At that point in time, you will focus only on how to encourage your fellow runners to cross the finish line in the great race of life. You will do everything possible to ensure you yourself are not disqualified in the process.
This was the Apostle Paul’s experience. Look at the progression of how he saw himself as he matured in his walk of faith:
Paul, an apostle—not from men nor through man, but through Jesus Christ and God the Father, who raised him from the dead— (Galatians 1:1 - circa 55 AD)
For I am the least of the apostles, unworthy to be called an apostle, because I persecuted the church of God. (1 Corinthians 15:9 – circa 56 or 57 AD).
To me, though I am the very least of all the saints, this grace was given, to preach to the Gentiles the unsearchable riches of Christ, (Ephesians 3:8 – circa 60 to 63 AD).
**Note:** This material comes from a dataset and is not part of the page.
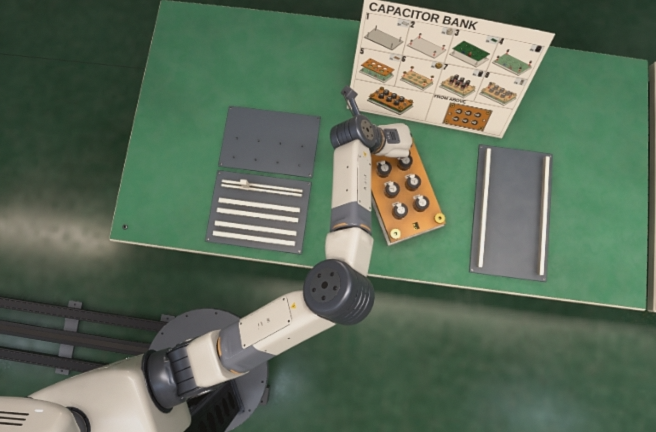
The saying is trustworthy and deserving of full acceptance, that Christ Jesus came into the world to save sinners, of whom I am the foremost. (1 Timothy 1:15 – circa 6 4to 65 AD).
Because the canonized Bible is not organized in chronological order, it can be easy to miss such revelations. But here we can clearly see that Paul progressed from referring to himself as an apostle called by Jesus himself, to the least of the apostles, to the least of ALL saints, to the ABSOLUTE WORST sinner!
I did not understand that when I walked in self-righteousness. I could not understand it because I was walking in darkness.
But now, I understand it perfectly.
The more intimate your relationship with God, the less self-righteous you will become. If you are only growing in more self-righteousness with every successive revolution around the sun, then you are also most certainly moving further away from the God who loves you.
The Pharisees stood in the very presence of God, yet they had no understanding of who He really was. They were knowledgeable, but blinded and walking in total deception. The reason for this is given in 1 Corinthians 2:14, “The natural person does not accept the things of the Spirit of God, for they are folly to him, and he is not able to understand them because they are spiritually discerned.”
A preoccupation with the faults and sins of others, while making excuses for and ignoring our own sins is one sure sign we’re not anywhere near the Kingdom of God. That’s modern-day Pharisee-ism. The Lord referred to people with such attitudes as children of hell (Matthew 23:15). Man’s self-righteousness is like a filthy, menstrual rag before the Almighty God! (Isaiah 64:6)
Instead, we must turn our attention inward and allow the Spirit of God to complete his work within us.
In Matthew 13:15, Jesus said,” For this people’s heart has grown dull, and with their ears they can barely hear, and their eyes they have closed, lest they should see with their eyes and hear with their ears and understand with their heart and turn, and I would heal them.’”
When we allow the Spirit of God and the Word of God, twin spiritual surgical instruments, to perform open-heart surgery on our diseased hearts, only then can we turn and be healed.
The Great Physician wants to circumcise every hardened, self-righteous heart today (Romans 2:29).
Only the sick need a doctor.
Will you give your consent for the surgery?